Semi-Ordered Permutation Solution in C++

Problem Description

The Semi-Ordered Permutation problem is akin to organizing your sock drawer, but instead, you have a list of numbers from 1 to n that are jumbled up. The objective is to determine how many moves it takes to position the number 1 at the front and the number n at the back.

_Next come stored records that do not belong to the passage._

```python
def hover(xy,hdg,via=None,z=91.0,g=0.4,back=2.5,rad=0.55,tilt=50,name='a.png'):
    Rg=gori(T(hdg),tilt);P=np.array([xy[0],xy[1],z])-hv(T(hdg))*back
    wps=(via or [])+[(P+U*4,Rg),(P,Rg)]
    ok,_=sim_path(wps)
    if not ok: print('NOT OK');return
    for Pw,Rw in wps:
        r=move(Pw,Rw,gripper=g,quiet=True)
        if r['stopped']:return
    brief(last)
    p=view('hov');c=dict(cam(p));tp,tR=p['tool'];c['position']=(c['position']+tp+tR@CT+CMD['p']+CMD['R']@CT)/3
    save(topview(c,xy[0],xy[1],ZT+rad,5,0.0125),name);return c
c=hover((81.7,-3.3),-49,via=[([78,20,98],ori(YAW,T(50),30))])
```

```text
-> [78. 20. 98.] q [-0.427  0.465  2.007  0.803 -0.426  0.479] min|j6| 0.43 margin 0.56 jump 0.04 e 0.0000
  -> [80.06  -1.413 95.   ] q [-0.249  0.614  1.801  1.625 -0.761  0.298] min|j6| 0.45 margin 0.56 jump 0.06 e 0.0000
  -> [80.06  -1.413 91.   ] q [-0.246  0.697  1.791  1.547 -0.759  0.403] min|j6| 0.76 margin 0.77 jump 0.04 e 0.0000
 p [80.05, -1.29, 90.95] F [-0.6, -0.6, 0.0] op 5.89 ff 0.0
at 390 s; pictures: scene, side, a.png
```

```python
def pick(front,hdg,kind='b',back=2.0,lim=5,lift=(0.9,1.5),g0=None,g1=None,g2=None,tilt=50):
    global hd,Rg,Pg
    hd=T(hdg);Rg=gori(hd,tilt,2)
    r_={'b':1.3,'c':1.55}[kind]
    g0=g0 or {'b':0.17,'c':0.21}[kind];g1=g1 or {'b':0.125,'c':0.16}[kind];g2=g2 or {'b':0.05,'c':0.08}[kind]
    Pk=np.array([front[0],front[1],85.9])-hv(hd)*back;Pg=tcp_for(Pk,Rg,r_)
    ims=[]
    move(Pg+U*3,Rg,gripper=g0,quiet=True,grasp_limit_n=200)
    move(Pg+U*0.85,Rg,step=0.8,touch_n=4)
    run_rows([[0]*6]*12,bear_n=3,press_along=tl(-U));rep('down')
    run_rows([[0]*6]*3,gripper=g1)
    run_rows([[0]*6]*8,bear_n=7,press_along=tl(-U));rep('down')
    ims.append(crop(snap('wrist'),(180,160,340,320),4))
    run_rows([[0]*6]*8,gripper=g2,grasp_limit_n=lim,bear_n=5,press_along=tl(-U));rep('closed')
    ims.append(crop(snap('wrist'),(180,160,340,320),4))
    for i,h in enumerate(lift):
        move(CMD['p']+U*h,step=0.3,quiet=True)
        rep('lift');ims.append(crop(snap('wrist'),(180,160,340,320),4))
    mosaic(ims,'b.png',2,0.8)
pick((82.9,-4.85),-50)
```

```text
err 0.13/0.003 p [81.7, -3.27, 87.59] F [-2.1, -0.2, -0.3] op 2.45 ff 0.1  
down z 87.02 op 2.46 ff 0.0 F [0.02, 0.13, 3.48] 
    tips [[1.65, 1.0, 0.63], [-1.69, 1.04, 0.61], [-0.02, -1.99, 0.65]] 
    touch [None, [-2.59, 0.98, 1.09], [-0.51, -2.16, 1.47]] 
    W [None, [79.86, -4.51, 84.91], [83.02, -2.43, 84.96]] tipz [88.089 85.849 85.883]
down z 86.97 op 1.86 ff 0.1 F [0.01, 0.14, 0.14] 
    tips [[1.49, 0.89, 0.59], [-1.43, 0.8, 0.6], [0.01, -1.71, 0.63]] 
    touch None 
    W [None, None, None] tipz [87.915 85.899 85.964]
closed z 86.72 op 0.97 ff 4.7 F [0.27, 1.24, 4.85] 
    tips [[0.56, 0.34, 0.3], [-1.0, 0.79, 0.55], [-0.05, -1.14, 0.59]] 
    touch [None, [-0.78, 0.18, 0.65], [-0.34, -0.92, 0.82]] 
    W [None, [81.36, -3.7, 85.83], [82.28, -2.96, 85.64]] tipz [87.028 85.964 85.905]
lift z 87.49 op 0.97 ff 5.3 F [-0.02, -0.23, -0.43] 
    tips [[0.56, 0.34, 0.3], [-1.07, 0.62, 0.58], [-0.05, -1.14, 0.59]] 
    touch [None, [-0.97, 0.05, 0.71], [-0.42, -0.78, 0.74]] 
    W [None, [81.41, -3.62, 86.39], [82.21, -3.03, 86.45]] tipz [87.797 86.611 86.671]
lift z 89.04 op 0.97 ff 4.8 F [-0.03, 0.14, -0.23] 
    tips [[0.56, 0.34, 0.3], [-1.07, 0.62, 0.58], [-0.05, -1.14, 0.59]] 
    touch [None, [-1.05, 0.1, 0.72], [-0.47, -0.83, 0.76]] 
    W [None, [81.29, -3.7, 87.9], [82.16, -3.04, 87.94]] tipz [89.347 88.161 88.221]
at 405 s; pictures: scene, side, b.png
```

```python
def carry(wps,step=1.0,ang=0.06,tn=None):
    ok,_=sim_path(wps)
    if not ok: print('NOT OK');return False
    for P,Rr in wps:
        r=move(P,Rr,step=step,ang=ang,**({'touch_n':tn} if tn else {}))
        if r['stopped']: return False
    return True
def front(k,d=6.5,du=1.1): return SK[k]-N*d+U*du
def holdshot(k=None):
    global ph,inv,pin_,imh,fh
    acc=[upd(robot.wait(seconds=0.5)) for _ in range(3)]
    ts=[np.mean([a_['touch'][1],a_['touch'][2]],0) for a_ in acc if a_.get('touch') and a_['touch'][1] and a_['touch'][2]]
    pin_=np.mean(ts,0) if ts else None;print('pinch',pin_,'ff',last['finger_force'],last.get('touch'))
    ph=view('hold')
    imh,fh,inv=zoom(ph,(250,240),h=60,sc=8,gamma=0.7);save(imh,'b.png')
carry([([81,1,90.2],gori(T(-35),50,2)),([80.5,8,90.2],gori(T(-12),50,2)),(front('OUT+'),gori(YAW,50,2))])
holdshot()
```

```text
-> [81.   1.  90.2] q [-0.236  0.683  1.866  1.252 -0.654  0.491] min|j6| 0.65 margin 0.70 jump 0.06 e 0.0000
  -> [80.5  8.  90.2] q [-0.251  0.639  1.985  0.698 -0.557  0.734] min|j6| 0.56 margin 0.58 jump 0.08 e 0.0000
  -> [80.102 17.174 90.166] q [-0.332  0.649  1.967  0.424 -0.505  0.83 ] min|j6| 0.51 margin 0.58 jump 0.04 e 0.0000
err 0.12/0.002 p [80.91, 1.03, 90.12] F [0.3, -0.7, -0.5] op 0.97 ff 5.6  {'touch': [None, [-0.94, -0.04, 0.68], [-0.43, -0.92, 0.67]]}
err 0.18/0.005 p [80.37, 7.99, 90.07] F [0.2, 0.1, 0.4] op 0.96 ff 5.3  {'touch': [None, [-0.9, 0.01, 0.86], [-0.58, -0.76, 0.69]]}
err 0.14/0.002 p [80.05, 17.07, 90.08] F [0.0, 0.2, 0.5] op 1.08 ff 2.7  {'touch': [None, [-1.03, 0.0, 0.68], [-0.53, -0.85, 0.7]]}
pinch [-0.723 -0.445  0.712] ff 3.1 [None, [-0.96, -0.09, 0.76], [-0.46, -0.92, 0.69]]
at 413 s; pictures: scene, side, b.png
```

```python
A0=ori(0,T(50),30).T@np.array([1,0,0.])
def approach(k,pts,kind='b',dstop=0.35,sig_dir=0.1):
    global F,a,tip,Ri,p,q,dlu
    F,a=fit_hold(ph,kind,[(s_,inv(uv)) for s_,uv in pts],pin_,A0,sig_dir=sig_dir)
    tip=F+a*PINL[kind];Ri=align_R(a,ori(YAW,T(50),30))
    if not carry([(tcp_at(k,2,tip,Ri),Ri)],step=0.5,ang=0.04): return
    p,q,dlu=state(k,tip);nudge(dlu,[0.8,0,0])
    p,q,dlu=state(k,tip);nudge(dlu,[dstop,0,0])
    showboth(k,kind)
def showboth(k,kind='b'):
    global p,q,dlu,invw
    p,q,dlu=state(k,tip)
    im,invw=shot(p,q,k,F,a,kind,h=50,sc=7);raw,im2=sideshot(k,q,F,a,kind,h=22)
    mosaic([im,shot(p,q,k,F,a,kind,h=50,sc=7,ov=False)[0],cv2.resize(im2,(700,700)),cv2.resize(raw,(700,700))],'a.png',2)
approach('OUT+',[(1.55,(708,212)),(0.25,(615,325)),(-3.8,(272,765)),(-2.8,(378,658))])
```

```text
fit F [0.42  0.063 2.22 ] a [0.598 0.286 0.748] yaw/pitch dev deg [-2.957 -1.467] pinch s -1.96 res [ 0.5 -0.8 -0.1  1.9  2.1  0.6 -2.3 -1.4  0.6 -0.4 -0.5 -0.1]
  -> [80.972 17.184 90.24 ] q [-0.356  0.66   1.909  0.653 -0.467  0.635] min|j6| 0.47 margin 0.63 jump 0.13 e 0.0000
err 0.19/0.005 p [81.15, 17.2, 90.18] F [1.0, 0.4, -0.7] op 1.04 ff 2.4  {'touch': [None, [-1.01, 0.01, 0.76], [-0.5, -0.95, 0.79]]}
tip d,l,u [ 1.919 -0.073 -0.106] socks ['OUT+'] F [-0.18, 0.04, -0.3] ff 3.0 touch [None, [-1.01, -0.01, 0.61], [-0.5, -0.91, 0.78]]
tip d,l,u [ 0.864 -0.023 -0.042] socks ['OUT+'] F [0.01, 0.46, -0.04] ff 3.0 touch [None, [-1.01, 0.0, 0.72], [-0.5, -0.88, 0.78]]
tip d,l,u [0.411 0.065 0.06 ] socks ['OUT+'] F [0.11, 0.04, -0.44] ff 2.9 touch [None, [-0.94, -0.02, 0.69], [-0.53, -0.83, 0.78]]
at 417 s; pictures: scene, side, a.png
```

Imagine you’re at a party, needing to get your friend in a bright red shirt (number 1) to the front of the line, while the guy in the Hawaiian shirt (number n) needs to be at the back. You can only move them around, and you want to do it in the least number of moves possible.

Code Solution


class Solution {
 public:
  int semiOrderedPermutation(vector& nums) {
    const int n = nums.size();
    const int index1 = find(nums.begin(), nums.end(), 1) - nums.begin();
    const int indexN = find(nums.begin(), nums.end(), n) - nums.begin();
    return index1 + (n - 1 - indexN) - (index1 > indexN ? 1 : 0);
  }
};

Approach

The approach is straightforward. First, we find the indices of the numbers 1 and n in the array. Then, we calculate how many moves it takes to get 1 to the front and n to the back. If 1 is ahead of n, we need to subtract one move because moving 1 to the front will also push n back one spot.

Time and Space Complexity

Time Complexity: O(n) – We traverse the list a couple of times to find the indices of 1 and n.
Space Complexity: O(1) – We’re not using any extra space that grows with the input size.

Real-World Example

Consider organizing a concert lineup. You have a list of performers, and you need to get the opening act (number 1) to the stage first and the headliner (number n) to the end of the lineup. You can only swap them around, and you want to do it efficiently. This problem mirrors that scenario!